When Elderly Parents Sabotage Caregivers

Six Steps to Keep In-Home Care on Track

Seven months pregnant with her first child, Chris McGill, who lives 600 miles away, flew to her mother's rescue when the third in-home caregiver agency resigned in despair. Two long weeks later, a fourth agency was up and running and Chris returned home with a growing sense of dread.

That baby is now almost three, and Chris' mother is on her seventh set of caregivers – yes, seventh. There seems to be no end in sight except to the number of agencies willing to give it a try. And that number is dropping rapidly. Each time her mother fires another caregiver, or another agency withdraws, Chris flies in from afar to start over. Obviously, the strain is taking a toll, both on Chris' family and her relationship with her mother, who she dearly loves.

Has your parent fired yet another caregiver, because they don't want anyone but you?
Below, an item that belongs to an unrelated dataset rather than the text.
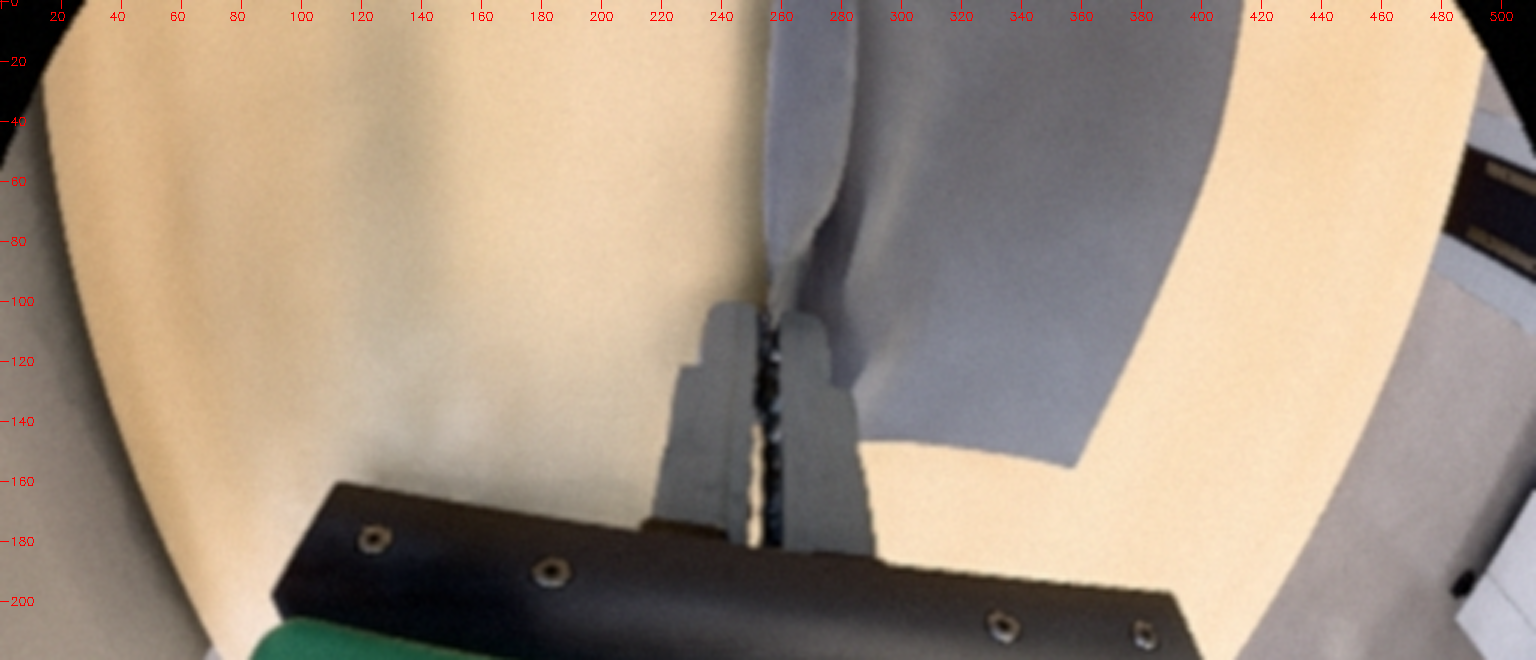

Is your mother so unpleasant to everyone who comes in to help that they've all quit, saying, "There's just no way to please her? All the tea in China couldn’t keep me here!"

Drive Longer, Stay Independent
Welcome to the world of caregiver sabotage. It's a common problem created by fear, pride, lack of insight, the selfishness of illness, and sometimes just a lifelong nasty personality.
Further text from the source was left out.